By Whitney Moran, Staff Writer
On Sept. 26, New York state had 1000 reported COVID-19 cases for the first time since June. For the past 14 days, case numbers in NY have increased at a +30 rate, leaving reason for New Yorkers to discuss what needs to be done to keep cases under control and battle COVID-19.
“I think that as schools began to reopen it was inevitable that there would be a spike in cases. As people returned to school, work, etc, there has been an increase in contact with others and therefore an increase in COVID cases,” Caitlyn Gallagher, a junior health science major, said. “I am glad, however, to see that the spike has been minor and able to be maintained.”
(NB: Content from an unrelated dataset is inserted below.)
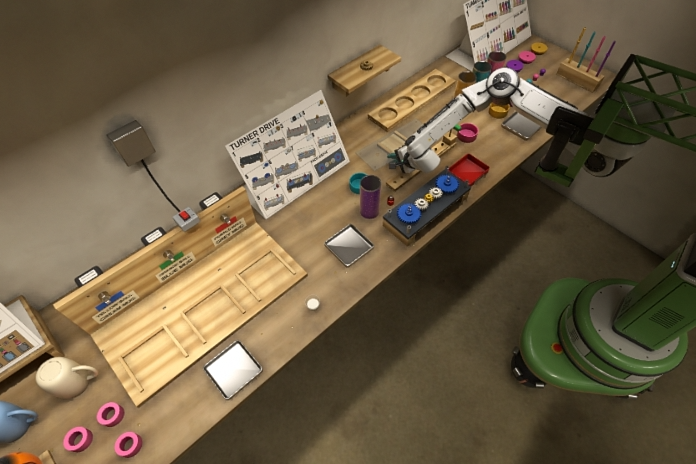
Some students, such as freshman health science major Catherine Robles, fear that increased regulations may be required if the number of cases keeps increasing.
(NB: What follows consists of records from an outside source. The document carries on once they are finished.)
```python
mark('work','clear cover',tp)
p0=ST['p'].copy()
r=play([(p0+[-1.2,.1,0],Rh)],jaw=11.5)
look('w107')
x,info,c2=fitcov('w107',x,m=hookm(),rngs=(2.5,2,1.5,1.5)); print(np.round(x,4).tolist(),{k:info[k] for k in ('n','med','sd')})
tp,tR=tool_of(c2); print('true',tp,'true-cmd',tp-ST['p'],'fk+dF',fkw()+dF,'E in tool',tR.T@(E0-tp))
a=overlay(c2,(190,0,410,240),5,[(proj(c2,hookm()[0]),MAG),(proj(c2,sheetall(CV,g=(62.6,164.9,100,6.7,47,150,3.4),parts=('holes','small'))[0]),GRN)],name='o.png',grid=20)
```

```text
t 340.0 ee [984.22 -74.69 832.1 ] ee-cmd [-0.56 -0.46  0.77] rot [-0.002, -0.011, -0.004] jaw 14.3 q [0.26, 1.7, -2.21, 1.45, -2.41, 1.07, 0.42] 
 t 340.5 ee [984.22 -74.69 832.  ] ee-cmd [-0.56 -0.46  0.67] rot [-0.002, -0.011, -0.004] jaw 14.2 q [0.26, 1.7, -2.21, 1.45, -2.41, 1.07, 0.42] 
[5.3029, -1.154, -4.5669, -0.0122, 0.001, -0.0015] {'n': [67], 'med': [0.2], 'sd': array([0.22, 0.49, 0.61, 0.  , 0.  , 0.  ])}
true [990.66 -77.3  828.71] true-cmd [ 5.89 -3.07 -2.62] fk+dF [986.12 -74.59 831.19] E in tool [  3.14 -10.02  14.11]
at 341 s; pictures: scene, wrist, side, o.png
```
“If we go back too soon we cause a bigger spread and worse case have to go back to phase one where we will be in quarantine once again,” Robles said. “It’s safer than how we’re back in February but we still need to take the extra precaution to stay as safe as we can to keep ourselves healthy and others who are at more of a risk. With more testing for a cure and doing all the safety measures we won’t be having another breakout episode as some other countries like Italy.”
Other students feel differently. “It’s kind of frustrating in a way. I can only speak for myself but I’m doing everything I can to protect the spread of COVID-19 for myself and for others,” Amanda Masullo, a senior nursing major, said. “We all want things to go back to normal, but who knows if we will ever get that sense of normalcy back if we aren’t trying our hardest to follow rules that will benefit us all. I know that COVID-19, especially at its peak, really did a lot of damage to people’s mental health, especially healthcare providers so to see the numbers start increasing again and seeing how COVID has unfolded once before, it is definitely scary and unpredictable.”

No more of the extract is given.